Name: Alan Levine
Address: 54 Reed Street
Precinct: 8
e-mail address: levfam4 [at] rcn.com ()michaelschanbacherlexpb [at] gmail.com (
)phone number: 781-862-8127
Community Activities:
- Town meeting member, Precinct 8, 1989-present
- Appropriation Committee, former chair and current member, 1997-present
- Appropriation Committee liaison to School Building Committee
- Proponent of Article 2 for special town meeting 2025-1
The School Building Committee has approved a plan, “Bloom” for the new high school and building on the current playing fields in the Center. Do you support this decision? If not, what would you propose as an alternative?

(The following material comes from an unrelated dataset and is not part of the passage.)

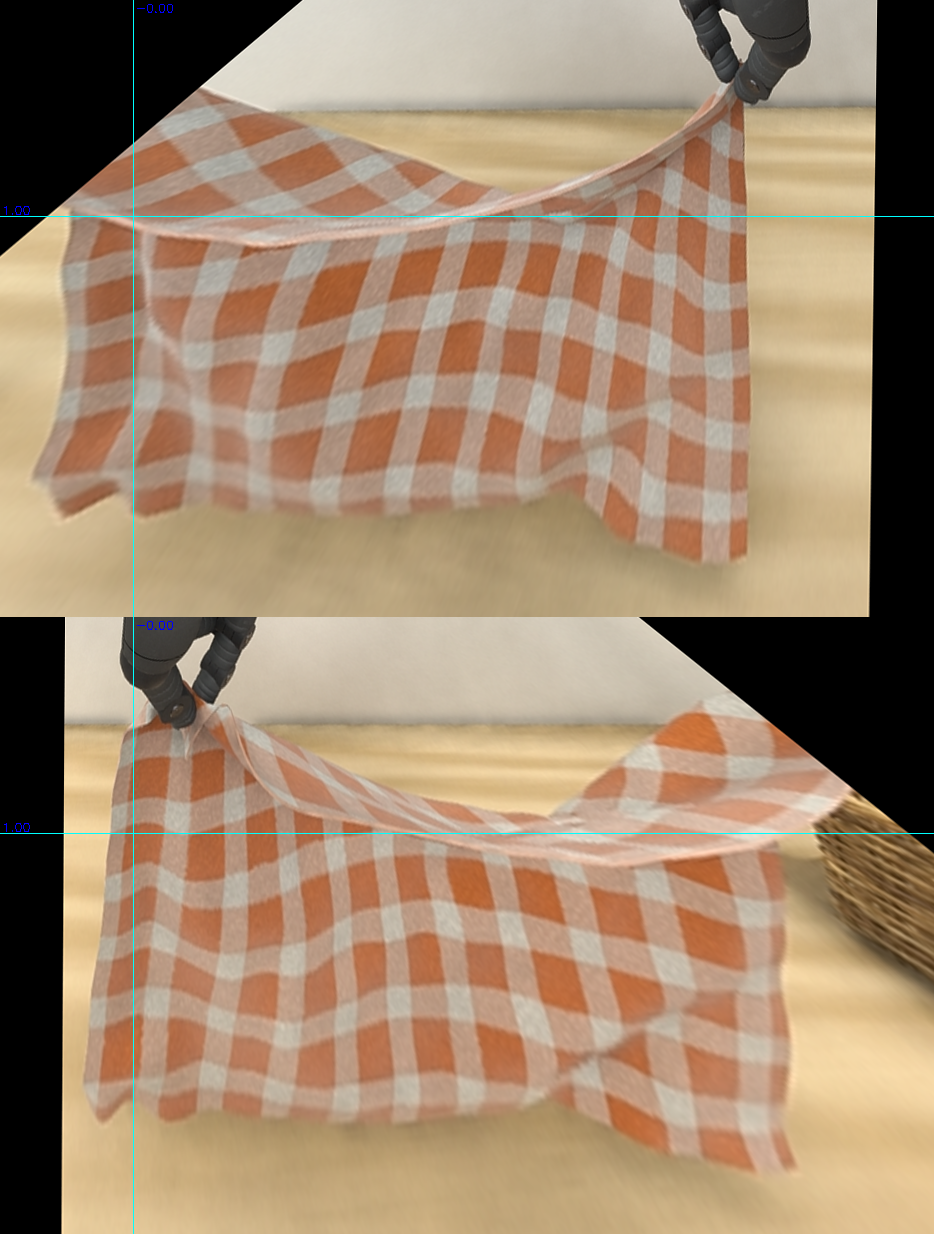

As the Appropriation Committee liaison to the SBC, I have attended nearly every full School Building Committee (SBC) meeting and I understand why the SBC has arrived at the current plan, a plan that makes sense. The proposed building is neither too big nor too small. While the design enrollment of “Bloom” is 2395 students, it could easily accommodate 3000 students by changing the classroom utilization, by converting space intended for the Central Office to classrooms, and by virtue of a modest addition that will be partially planned and prepared in advance. The current enrollment of about 2420 students will not be the enrollment in 2030 when a new “Bloom” facility would be occupied, due to two factors. First, the enrollments in the lower grades that feed the high school have dropped substantially over the past 5 years, and the promotion of those students to LHS will tend to decrease the LHS enrollments by 2030. Second, there will be students coming to LHS from new multifamily housing allowed by the zoning changes from 2023 Article 34. I am optimistic that the 2025-1 special town meeting will vote to reduce the potential development of new multifamily housing. The most recent assessment by LPS of the numbers of high school students in apartments and condos in Lexington finds that an extrapolation of the current occupancy pattern to the new housing implies there would likely be 53 to 97 LHS students in the 598 new units approved, as of late January 2025. This then extrapolates to 157 to 287 LHS students in 1770 units, the nominal development capacity in the current proposal for the special town meeting (this number doesn’t include properties that could individually file to extend their present building rights). Of course, the number of students per unit in new housing could be or even will likely be higher than in similar existing housing. In any case “Bloom” could accommodate up 700 or 800 such students.
Bloom would have building systems that function, unlike those in the existing building. It is highly likely to receive MSBA support, will only minimally disrupt operation of the existing school during construction, can be completed in 3 or 4 years after construction starts, and will be very energy efficient.